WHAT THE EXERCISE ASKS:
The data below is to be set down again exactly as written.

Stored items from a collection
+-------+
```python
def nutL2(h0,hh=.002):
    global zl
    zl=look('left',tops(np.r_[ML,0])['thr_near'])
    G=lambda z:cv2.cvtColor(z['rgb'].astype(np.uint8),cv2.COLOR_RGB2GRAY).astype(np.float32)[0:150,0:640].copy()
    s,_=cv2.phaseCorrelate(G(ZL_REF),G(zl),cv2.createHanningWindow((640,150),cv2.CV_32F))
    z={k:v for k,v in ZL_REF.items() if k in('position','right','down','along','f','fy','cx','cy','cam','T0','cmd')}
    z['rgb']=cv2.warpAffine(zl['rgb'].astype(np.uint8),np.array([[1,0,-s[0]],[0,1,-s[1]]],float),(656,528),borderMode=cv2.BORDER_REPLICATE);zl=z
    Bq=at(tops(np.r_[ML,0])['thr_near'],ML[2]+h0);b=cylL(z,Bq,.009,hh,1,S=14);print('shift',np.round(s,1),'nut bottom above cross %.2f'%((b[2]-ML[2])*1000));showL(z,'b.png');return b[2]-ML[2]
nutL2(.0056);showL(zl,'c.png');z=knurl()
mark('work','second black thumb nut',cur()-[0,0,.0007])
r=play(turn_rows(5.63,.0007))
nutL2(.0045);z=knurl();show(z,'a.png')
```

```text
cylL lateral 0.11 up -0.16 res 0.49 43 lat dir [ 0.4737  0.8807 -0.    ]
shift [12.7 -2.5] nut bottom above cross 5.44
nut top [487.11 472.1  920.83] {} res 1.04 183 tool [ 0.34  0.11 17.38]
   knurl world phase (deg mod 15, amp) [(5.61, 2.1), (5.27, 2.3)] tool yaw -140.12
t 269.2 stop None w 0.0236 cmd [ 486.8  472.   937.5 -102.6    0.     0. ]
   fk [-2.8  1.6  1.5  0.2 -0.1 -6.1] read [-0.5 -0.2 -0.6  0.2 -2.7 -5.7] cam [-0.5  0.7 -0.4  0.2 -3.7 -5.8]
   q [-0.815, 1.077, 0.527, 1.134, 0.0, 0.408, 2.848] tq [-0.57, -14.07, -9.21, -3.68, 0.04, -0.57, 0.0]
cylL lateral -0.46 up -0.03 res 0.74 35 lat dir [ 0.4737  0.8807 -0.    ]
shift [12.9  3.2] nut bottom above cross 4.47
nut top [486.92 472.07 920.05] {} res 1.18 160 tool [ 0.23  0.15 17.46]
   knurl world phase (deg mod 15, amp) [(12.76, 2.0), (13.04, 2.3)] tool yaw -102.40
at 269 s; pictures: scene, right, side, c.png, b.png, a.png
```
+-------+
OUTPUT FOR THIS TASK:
```python
def nutL2(h0,hh=.002):
    global zl
    zl=look('left',tops(np.r_[ML,0])['thr_near'])
    G=lambda z:cv2.cvtColor(z['rgb'].astype(np.uint8),cv2.COLOR_RGB2GRAY).astype(np.float32)[0:150,0:640].copy()
    s,_=cv2.phaseCorrelate(G(ZL_REF),G(zl),cv2.createHanningWindow((640,150),cv2.CV_32F))
    z={k:v for k,v in ZL_REF.items() if k in('position','right','down','along','f','fy','cx','cy','cam','T0','cmd')}
    z['rgb']=cv2.warpAffine(zl['rgb'].astype(np.uint8),np.array([[1,0,-s[0]],[0,1,-s[1]]],float),(656,528),borderMode=cv2.BORDER_REPLICATE);zl=z
    Bq=at(tops(np.r_[ML,0])['thr_near'],ML[2]+h0);b=cylL(z,Bq,.009,hh,1,S=14);print('shift',np.round(s,1),'nut bottom above cross %.2f'%((b[2]-ML[2])*1000));showL(z,'b.png');return b[2]-ML[2]
nutL2(.0056);showL(zl,'c.png');z=knurl()
mark('work','second black thumb nut',cur()-[0,0,.0007])
r=play(turn_rows(5.63,.0007))
nutL2(.0045);z=knurl();show(z,'a.png')
```

```text
cylL lateral 0.11 up -0.16 res 0.49 43 lat dir [ 0.4737  0.8807 -0.    ]
shift [12.7 -2.5] nut bottom above cross 5.44
nut top [487.11 472.1  920.83] {} res 1.04 183 tool [ 0.34  0.11 17.38]
   knurl world phase (deg mod 15, amp) [(5.61, 2.1), (5.27, 2.3)] tool yaw -140.12
t 269.2 stop None w 0.0236 cmd [ 486.8  472.   937.5 -102.6    0.     0. ]
   fk [-2.8  1.6  1.5  0.2 -0.1 -6.1] read [-0.5 -0.2 -0.6  0.2 -2.7 -5.7] cam [-0.5  0.7 -0.4  0.2 -3.7 -5.8]
   q [-0.815, 1.077, 0.527, 1.134, 0.0, 0.408, 2.848] tq [-0.57, -14.07, -9.21, -3.68, 0.04, -0.57, 0.0]
cylL lateral -0.46 up -0.03 res 0.74 35 lat dir [ 0.4737  0.8807 -0.    ]
shift [12.9  3.2] nut bottom above cross 4.47
nut top [486.92 472.07 920.05] {} res 1.18 160 tool [ 0.23  0.15 17.46]
   knurl world phase (deg mod 15, amp) [(12.76, 2.0), (13.04, 2.3)] tool yaw -102.40
at 269 s; pictures: scene, right, side, c.png, b.png, a.png
```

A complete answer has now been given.